El plan actual representa una inversión de decenas de millones aunque el modelo integral proyecta un desarrollo total con un crecimiento de 650% en la zona para los próximos años. Conseguir un lugar de esta dimensión pegado a Montevideo es como encontrar un diamante en el desierto. Vivir de cara a la laguna y a la puesta de sol, en chacras enormes, rodeados de caballos, cuidando la naturaleza y el medio ambiente, ese es el verdadero lujo de estos tiempos.

¿Por qué decidieron ofrecer chacras rurales en lugar de terrenos convencionales?

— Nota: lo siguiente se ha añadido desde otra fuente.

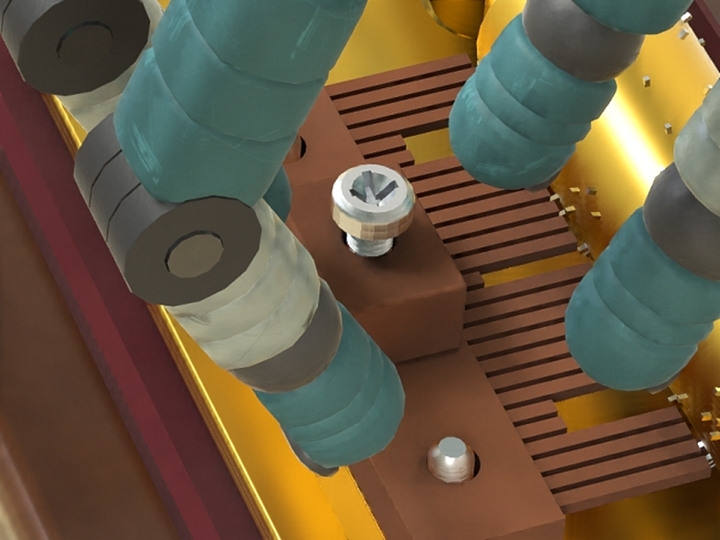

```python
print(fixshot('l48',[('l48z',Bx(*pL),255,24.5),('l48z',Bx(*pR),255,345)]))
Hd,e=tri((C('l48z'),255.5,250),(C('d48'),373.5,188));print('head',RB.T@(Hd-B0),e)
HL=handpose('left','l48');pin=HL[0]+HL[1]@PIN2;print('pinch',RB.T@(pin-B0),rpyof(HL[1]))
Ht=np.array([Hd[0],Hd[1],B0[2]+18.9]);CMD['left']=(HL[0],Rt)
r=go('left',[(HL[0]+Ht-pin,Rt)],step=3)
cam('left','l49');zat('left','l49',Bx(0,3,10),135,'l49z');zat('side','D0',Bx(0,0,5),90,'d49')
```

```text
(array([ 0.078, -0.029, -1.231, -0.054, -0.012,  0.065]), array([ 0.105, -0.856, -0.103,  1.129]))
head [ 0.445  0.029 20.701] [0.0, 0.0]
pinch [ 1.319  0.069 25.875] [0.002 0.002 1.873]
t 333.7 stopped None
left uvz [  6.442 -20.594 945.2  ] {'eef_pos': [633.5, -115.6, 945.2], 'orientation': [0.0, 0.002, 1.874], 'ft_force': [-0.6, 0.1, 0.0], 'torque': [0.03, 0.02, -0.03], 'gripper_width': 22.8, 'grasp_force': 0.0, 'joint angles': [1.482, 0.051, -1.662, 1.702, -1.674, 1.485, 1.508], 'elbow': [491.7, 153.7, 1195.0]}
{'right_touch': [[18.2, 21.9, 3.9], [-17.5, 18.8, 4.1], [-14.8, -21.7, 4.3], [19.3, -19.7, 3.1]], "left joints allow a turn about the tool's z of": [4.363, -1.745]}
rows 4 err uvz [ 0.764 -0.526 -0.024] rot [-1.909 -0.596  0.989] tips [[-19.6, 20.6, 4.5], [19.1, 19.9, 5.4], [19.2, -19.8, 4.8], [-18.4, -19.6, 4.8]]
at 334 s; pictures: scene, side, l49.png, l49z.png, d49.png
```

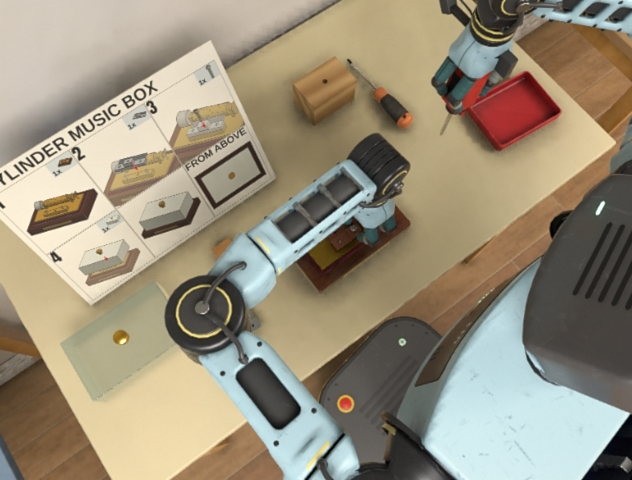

Tenemos un compromiso con el medio ambiente y con quienes nos vendieron. Comercializar los terrenos hubiera sido más beneficioso económicamente , pero apostamos a darle a las personas una propuesta exclusiva y única. Espacio de más de 30.000 metros (equivalente a 50 terrenos medianos de 600 metros) donde las familias, dentro de su propia chacra, puedan tener caballos, cancha de fútbol o de pádel, huerta y paseos en las 500 hectáreas del predio. Es como ser propietarios de un campo, pero dentro de la ciudad. Es único, ni siquiera escaso. 

¿Ya cuentan con los permisos necesarios para llevar adelante el desarrollo?

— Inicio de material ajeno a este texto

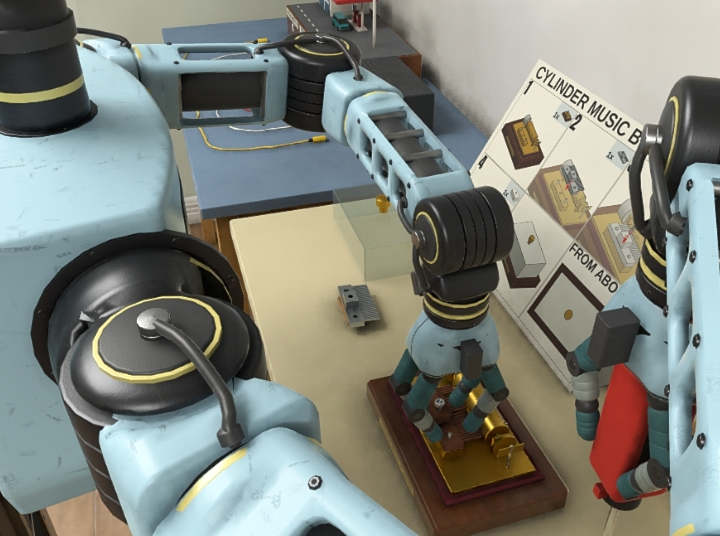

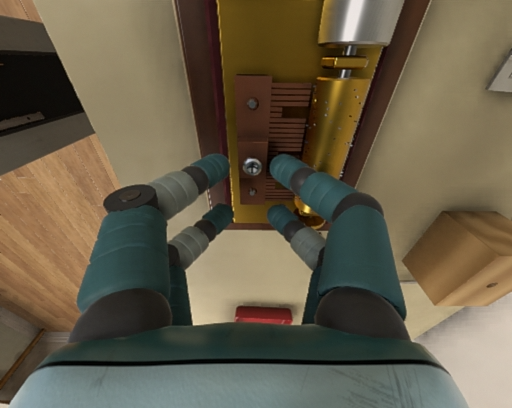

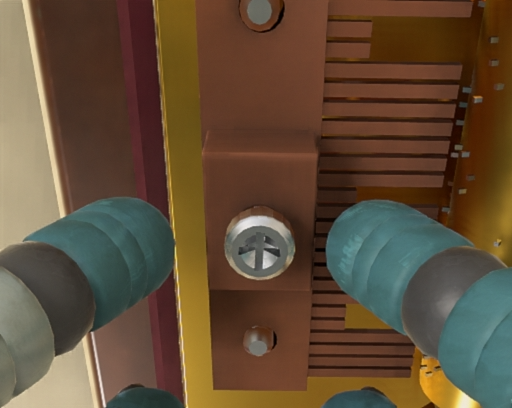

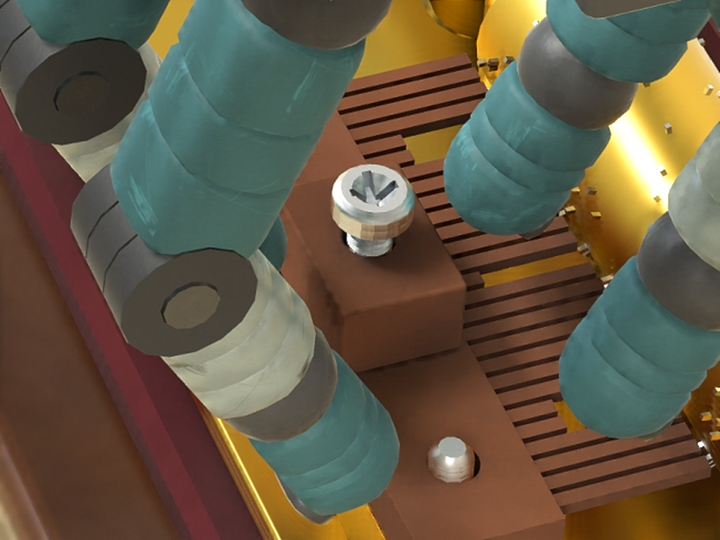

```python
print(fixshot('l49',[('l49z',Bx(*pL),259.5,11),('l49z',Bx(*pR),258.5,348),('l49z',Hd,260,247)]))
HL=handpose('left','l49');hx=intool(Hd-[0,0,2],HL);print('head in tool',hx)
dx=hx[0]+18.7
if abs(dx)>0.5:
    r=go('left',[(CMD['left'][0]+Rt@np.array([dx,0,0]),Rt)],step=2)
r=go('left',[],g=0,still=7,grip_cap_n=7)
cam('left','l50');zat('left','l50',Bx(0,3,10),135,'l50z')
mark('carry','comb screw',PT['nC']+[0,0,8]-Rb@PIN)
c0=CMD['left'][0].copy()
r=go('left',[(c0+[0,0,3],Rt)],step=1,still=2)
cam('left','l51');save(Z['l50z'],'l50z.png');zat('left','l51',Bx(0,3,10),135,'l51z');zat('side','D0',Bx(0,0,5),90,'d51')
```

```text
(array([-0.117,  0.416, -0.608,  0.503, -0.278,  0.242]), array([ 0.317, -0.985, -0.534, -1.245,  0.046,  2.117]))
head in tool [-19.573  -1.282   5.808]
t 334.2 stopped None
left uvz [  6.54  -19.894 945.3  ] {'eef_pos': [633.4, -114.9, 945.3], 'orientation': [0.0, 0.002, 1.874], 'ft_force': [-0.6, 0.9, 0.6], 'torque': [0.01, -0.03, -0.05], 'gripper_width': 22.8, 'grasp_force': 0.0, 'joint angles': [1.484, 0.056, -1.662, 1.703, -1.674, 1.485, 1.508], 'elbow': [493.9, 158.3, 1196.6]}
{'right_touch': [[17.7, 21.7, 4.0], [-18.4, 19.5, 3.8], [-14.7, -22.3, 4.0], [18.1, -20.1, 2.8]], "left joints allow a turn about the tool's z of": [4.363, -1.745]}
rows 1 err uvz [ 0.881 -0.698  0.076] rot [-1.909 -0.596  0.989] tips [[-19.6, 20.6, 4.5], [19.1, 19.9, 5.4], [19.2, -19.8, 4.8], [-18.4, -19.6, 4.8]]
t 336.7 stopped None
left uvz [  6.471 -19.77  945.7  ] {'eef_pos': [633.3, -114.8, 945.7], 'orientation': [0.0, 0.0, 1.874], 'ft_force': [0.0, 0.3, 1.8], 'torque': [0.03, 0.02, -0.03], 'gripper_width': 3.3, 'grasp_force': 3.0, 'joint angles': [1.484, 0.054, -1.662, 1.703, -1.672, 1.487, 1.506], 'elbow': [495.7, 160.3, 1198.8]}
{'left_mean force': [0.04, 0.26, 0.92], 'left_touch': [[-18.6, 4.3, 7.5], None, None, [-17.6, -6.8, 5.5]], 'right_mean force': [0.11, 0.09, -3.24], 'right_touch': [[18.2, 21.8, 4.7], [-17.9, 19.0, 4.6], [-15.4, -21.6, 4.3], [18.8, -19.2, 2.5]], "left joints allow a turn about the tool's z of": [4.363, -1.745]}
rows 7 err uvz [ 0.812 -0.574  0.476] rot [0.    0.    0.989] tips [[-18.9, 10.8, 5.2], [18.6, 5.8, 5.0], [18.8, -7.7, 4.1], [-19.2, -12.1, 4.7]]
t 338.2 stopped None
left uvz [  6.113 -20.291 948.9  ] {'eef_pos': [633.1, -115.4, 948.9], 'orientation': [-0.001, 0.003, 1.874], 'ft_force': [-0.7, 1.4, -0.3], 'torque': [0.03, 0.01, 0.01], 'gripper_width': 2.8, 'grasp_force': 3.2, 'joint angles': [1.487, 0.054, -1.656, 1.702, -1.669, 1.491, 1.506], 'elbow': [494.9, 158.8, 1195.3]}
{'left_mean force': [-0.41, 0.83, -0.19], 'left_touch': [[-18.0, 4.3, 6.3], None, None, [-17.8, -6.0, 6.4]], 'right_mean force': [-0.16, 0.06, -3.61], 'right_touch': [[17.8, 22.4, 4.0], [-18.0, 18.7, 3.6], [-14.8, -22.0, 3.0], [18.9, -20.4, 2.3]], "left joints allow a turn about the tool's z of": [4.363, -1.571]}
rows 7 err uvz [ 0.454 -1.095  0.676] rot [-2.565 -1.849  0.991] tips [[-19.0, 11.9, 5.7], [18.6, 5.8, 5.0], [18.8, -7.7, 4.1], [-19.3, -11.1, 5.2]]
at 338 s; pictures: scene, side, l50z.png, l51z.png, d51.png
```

Sí, fue todo dentro de la ley. No pedimos ni una sola excepción. Tenemos permisos firmes de Intendencia, Catastro (cada chacra tiene su padrón) y de los respectivos ministerios. Desde que recibimos la habilitación, empezamos a vender y a construir. Cada vez quedan menos chacras.  

¿Qué esperan a futuro?

Siempre con foco en el cuidado del medio ambiente, que es clave para nosotros, esperamos que continúe el importante desarrollo que ya hay hoy. Quienes compran en Laguna del Cisne saben que acceden a algo que va a transcender el tiempo, la tecnología y que cada vez será más buscado. Como inversión, tener una chacra en Laguna del Cisne será algo muy valioso. Va a triplicar el valor en corto tiempo, porque la tierra cercana a la ciudad, extensa y con agua, es el mejor refugio de capital y un bien cada vez más escaso. De todas maneras, nuestro objetivo no es solo la inversión, sino también la calidad de vida. Hace más de 20 años soñamos este presente.

¿Qué transformaciones y proyectos de inversión impulsan el crecimiento de la zona donde se ubica Laguna del Cisne?

Se vienen inversiones millonarias públicas y privadas. Además, el gobierno departamental con un intendente y un subsecretario muy activos, también tiene el foco puesto en esa zona, lo que implicará que se vuelquen millones de dólares en saneamiento y demás. Esa zona será el futuro y este lugar nos eligió a nosotros, que lo compartimos con responsabilidad.